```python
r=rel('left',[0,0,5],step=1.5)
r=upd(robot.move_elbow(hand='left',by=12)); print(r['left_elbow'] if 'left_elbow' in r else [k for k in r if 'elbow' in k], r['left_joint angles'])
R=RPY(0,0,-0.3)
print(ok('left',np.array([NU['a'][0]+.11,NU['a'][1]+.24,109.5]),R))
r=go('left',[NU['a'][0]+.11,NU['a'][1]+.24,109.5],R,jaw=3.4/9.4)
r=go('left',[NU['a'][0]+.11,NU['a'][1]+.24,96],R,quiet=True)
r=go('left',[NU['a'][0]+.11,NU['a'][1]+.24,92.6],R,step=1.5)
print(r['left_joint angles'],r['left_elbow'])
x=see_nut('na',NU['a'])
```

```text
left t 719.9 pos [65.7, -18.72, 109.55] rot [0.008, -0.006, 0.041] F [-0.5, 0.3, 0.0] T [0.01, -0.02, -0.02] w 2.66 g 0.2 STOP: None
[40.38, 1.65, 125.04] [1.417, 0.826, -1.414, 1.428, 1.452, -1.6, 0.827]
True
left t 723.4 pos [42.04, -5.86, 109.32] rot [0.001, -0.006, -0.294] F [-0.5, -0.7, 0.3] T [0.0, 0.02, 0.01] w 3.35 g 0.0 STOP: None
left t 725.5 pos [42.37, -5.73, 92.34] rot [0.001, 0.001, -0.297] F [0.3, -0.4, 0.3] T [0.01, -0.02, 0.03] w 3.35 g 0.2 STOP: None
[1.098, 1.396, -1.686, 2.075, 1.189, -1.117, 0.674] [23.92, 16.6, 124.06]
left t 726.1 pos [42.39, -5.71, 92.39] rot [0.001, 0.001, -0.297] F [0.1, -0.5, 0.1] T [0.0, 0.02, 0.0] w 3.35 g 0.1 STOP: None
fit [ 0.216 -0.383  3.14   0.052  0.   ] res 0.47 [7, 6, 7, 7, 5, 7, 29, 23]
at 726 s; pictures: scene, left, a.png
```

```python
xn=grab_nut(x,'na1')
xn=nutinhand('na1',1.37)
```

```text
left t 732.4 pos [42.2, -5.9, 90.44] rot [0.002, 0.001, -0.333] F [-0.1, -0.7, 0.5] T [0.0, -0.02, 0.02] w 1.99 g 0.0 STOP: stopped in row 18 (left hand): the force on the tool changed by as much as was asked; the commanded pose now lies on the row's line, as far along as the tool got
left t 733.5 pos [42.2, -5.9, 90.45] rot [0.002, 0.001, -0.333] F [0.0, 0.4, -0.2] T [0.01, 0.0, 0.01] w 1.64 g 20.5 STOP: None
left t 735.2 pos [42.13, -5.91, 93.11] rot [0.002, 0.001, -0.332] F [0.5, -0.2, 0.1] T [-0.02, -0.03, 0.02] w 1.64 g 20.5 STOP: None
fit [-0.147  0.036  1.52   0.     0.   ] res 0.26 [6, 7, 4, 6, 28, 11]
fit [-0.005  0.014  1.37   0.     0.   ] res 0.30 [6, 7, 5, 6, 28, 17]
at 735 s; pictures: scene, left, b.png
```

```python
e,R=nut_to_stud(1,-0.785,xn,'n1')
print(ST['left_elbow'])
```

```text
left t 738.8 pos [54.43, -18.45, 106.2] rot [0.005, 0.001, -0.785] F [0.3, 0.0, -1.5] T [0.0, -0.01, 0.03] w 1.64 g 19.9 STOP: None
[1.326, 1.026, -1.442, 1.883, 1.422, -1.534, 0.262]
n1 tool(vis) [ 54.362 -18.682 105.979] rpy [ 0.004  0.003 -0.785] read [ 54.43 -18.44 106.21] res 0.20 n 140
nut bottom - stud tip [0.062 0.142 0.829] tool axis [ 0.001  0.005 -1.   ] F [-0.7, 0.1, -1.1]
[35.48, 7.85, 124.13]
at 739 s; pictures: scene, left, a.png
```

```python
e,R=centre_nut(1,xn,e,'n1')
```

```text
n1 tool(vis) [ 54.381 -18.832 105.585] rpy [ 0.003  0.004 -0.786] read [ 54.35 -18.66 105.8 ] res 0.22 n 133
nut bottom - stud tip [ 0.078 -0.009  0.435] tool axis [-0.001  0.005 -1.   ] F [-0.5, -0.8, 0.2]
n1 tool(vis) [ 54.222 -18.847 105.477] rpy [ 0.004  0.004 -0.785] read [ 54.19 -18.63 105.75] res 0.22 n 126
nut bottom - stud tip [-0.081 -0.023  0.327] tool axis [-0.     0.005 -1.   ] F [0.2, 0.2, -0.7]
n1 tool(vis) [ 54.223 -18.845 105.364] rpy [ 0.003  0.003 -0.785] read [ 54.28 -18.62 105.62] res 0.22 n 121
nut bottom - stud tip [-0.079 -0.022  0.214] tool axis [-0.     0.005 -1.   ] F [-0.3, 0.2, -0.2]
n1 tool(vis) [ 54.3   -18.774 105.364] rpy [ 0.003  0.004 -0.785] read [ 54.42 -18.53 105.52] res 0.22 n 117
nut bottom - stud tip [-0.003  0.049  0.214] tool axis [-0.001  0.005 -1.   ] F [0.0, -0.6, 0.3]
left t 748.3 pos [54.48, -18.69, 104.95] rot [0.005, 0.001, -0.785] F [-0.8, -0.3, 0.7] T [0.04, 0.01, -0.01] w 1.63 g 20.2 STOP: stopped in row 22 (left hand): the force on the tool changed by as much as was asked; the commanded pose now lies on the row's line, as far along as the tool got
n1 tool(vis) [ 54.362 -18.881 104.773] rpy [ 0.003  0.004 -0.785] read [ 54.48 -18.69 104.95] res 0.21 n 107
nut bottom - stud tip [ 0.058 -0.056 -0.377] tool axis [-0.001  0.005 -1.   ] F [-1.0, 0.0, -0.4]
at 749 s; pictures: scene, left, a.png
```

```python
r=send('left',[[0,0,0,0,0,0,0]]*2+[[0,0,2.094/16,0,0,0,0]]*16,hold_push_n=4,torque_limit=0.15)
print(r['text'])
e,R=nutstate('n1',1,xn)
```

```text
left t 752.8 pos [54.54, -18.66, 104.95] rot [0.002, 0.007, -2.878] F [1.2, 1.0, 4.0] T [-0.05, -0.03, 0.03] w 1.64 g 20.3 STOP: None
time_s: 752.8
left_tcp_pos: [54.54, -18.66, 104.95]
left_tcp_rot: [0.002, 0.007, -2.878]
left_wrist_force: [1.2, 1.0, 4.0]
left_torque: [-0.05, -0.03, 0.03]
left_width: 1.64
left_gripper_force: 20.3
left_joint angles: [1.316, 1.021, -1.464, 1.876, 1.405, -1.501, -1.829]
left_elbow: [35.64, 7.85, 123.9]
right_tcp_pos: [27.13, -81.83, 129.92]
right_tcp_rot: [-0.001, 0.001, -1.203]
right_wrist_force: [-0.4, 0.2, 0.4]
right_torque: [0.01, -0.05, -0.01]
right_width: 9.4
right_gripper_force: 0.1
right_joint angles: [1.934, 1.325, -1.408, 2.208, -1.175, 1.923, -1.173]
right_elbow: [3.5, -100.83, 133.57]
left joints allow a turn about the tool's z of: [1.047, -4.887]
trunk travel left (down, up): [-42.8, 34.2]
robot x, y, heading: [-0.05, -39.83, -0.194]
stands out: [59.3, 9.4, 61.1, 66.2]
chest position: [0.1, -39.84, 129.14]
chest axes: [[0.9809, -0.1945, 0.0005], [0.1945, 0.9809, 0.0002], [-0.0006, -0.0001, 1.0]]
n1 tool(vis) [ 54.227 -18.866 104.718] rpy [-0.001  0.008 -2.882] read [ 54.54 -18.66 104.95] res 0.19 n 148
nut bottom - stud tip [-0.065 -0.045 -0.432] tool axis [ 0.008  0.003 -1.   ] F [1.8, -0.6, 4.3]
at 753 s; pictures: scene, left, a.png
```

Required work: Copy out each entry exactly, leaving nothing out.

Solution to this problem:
```python
r=rel('left',[0,0,5],step=1.5)
r=upd(robot.move_elbow(hand='left',by=12)); print(r['left_elbow'] if 'left_elbow' in r else [k for k in r if 'elbow' in k], r['left_joint angles'])
R=RPY(0,0,-0.3)
print(ok('left',np.array([NU['a'][0]+.11,NU['a'][1]+.24,109.5]),R))
r=go('left',[NU['a'][0]+.11,NU['a'][1]+.24,109.5],R,jaw=3.4/9.4)
r=go('left',[NU['a'][0]+.11,NU['a'][1]+.24,96],R,quiet=True)
r=go('left',[NU['a'][0]+.11,NU['a'][1]+.24,92.6],R,step=1.5)
print(r['left_joint angles'],r['left_elbow'])
x=see_nut('na',NU['a'])
```

```text
left t 719.9 pos [65.7, -18.72, 109.55] rot [0.008, -0.006, 0.041] F [-0.5, 0.3, 0.0] T [0.01, -0.02, -0.02] w 2.66 g 0.2 STOP: None
[40.38, 1.65, 125.04] [1.417, 0.826, -1.414, 1.428, 1.452, -1.6, 0.827]
True
left t 723.4 pos [42.04, -5.86, 109.32] rot [0.001, -0.006, -0.294] F [-0.5, -0.7, 0.3] T [0.0, 0.02, 0.01] w 3.35 g 0.0 STOP: None
left t 725.5 pos [42.37, -5.73, 92.34] rot [0.001, 0.001, -0.297] F [0.3, -0.4, 0.3] T [0.01, -0.02, 0.03] w 3.35 g 0.2 STOP: None
[1.098, 1.396, -1.686, 2.075, 1.189, -1.117, 0.674] [23.92, 16.6, 124.06]
left t 726.1 pos [42.39, -5.71, 92.39] rot [0.001, 0.001, -0.297] F [0.1, -0.5, 0.1] T [0.0, 0.02, 0.0] w 3.35 g 0.1 STOP: None
fit [ 0.216 -0.383  3.14   0.052  0.   ] res 0.47 [7, 6, 7, 7, 5, 7, 29, 23]
at 726 s; pictures: scene, left, a.png
```

```python
xn=grab_nut(x,'na1')
xn=nutinhand('na1',1.37)
```

```text
left t 732.4 pos [42.2, -5.9, 90.44] rot [0.002, 0.001, -0.333] F [-0.1, -0.7, 0.5] T [0.0, -0.02, 0.02] w 1.99 g 0.0 STOP: stopped in row 18 (left hand): the force on the tool changed by as much as was asked; the commanded pose now lies on the row's line, as far along as the tool got
left t 733.5 pos [42.2, -5.9, 90.45] rot [0.002, 0.001, -0.333] F [0.0, 0.4, -0.2] T [0.01, 0.0, 0.01] w 1.64 g 20.5 STOP: None
left t 735.2 pos [42.13, -5.91, 93.11] rot [0.002, 0.001, -0.332] F [0.5, -0.2, 0.1] T [-0.02, -0.03, 0.02] w 1.64 g 20.5 STOP: None
fit [-0.147  0.036  1.52   0.     0.   ] res 0.26 [6, 7, 4, 6, 28, 11]
fit [-0.005  0.014  1.37   0.     0.   ] res 0.30 [6, 7, 5, 6, 28, 17]
at 735 s; pictures: scene, left, b.png
```

```python
e,R=nut_to_stud(1,-0.785,xn,'n1')
print(ST['left_elbow'])
```

```text
left t 738.8 pos [54.43, -18.45, 106.2] rot [0.005, 0.001, -0.785] F [0.3, 0.0, -1.5] T [0.0, -0.01, 0.03] w 1.64 g 19.9 STOP: None
[1.326, 1.026, -1.442, 1.883, 1.422, -1.534, 0.262]
n1 tool(vis) [ 54.362 -18.682 105.979] rpy [ 0.004  0.003 -0.785] read [ 54.43 -18.44 106.21] res 0.20 n 140
nut bottom - stud tip [0.062 0.142 0.829] tool axis [ 0.001  0.005 -1.   ] F [-0.7, 0.1, -1.1]
[35.48, 7.85, 124.13]
at 739 s; pictures: scene, left, a.png
```

```python
e,R=centre_nut(1,xn,e,'n1')
```

```text
n1 tool(vis) [ 54.381 -18.832 105.585] rpy [ 0.003  0.004 -0.786] read [ 54.35 -18.66 105.8 ] res 0.22 n 133
nut bottom - stud tip [ 0.078 -0.009  0.435] tool axis [-0.001  0.005 -1.   ] F [-0.5, -0.8, 0.2]
n1 tool(vis) [ 54.222 -18.847 105.477] rpy [ 0.004  0.004 -0.785] read [ 54.19 -18.63 105.75] res 0.22 n 126
nut bottom - stud tip [-0.081 -0.023  0.327] tool axis [-0.     0.005 -1.   ] F [0.2, 0.2, -0.7]
n1 tool(vis) [ 54.223 -18.845 105.364] rpy [ 0.003  0.003 -0.785] read [ 54.28 -18.62 105.62] res 0.22 n 121
nut bottom - stud tip [-0.079 -0.022  0.214] tool axis [-0.     0.005 -1.   ] F [-0.3, 0.2, -0.2]
n1 tool(vis) [ 54.3   -18.774 105.364] rpy [ 0.003  0.004 -0.785] read [ 54.42 -18.53 105.52] res 0.22 n 117
nut bottom - stud tip [-0.003  0.049  0.214] tool axis [-0.001  0.005 -1.   ] F [0.0, -0.6, 0.3]
left t 748.3 pos [54.48, -18.69, 104.95] rot [0.005, 0.001, -0.785] F [-0.8, -0.3, 0.7] T [0.04, 0.01, -0.01] w 1.63 g 20.2 STOP: stopped in row 22 (left hand): the force on the tool changed by as much as was asked; the commanded pose now lies on the row's line, as far along as the tool got
n1 tool(vis) [ 54.362 -18.881 104.773] rpy [ 0.003  0.004 -0.785] read [ 54.48 -18.69 104.95] res 0.21 n 107
nut bottom - stud tip [ 0.058 -0.056 -0.377] tool axis [-0.001  0.005 -1.   ] F [-1.0, 0.0, -0.4]
at 749 s; pictures: scene, left, a.png
```

```python
r=send('left',[[0,0,0,0,0,0,0]]*2+[[0,0,2.094/16,0,0,0,0]]*16,hold_push_n=4,torque_limit=0.15)
print(r['text'])
e,R=nutstate('n1',1,xn)
```

```text
left t 752.8 pos [54.54, -18.66, 104.95] rot [0.002, 0.007, -2.878] F [1.2, 1.0, 4.0] T [-0.05, -0.03, 0.03] w 1.64 g 20.3 STOP: None
time_s: 752.8
left_tcp_pos: [54.54, -18.66, 104.95]
left_tcp_rot: [0.002, 0.007, -2.878]
left_wrist_force: [1.2, 1.0, 4.0]
left_torque: [-0.05, -0.03, 0.03]
left_width: 1.64
left_gripper_force: 20.3
left_joint angles: [1.316, 1.021, -1.464, 1.876, 1.405, -1.501, -1.829]
left_elbow: [35.64, 7.85, 123.9]
right_tcp_pos: [27.13, -81.83, 129.92]
right_tcp_rot: [-0.001, 0.001, -1.203]
right_wrist_force: [-0.4, 0.2, 0.4]
right_torque: [0.01, -0.05, -0.01]
right_width: 9.4
right_gripper_force: 0.1
right_joint angles: [1.934, 1.325, -1.408, 2.208, -1.175, 1.923, -1.173]
right_elbow: [3.5, -100.83, 133.57]
left joints allow a turn about the tool's z of: [1.047, -4.887]
trunk travel left (down, up): [-42.8, 34.2]
robot x, y, heading: [-0.05, -39.83, -0.194]
stands out: [59.3, 9.4, 61.1, 66.2]
chest position: [0.1, -39.84, 129.14]
chest axes: [[0.9809, -0.1945, 0.0005], [0.1945, 0.9809, 0.0002], [-0.0006, -0.0001, 1.0]]
n1 tool(vis) [ 54.227 -18.866 104.718] rpy [-0.001  0.008 -2.882] read [ 54.54 -18.66 104.95] res 0.19 n 148
nut bottom - stud tip [-0.065 -0.045 -0.432] tool axis [ 0.008  0.003 -1.   ] F [1.8, -0.6, 4.3]
at 753 s; pictures: scene, left, a.png
```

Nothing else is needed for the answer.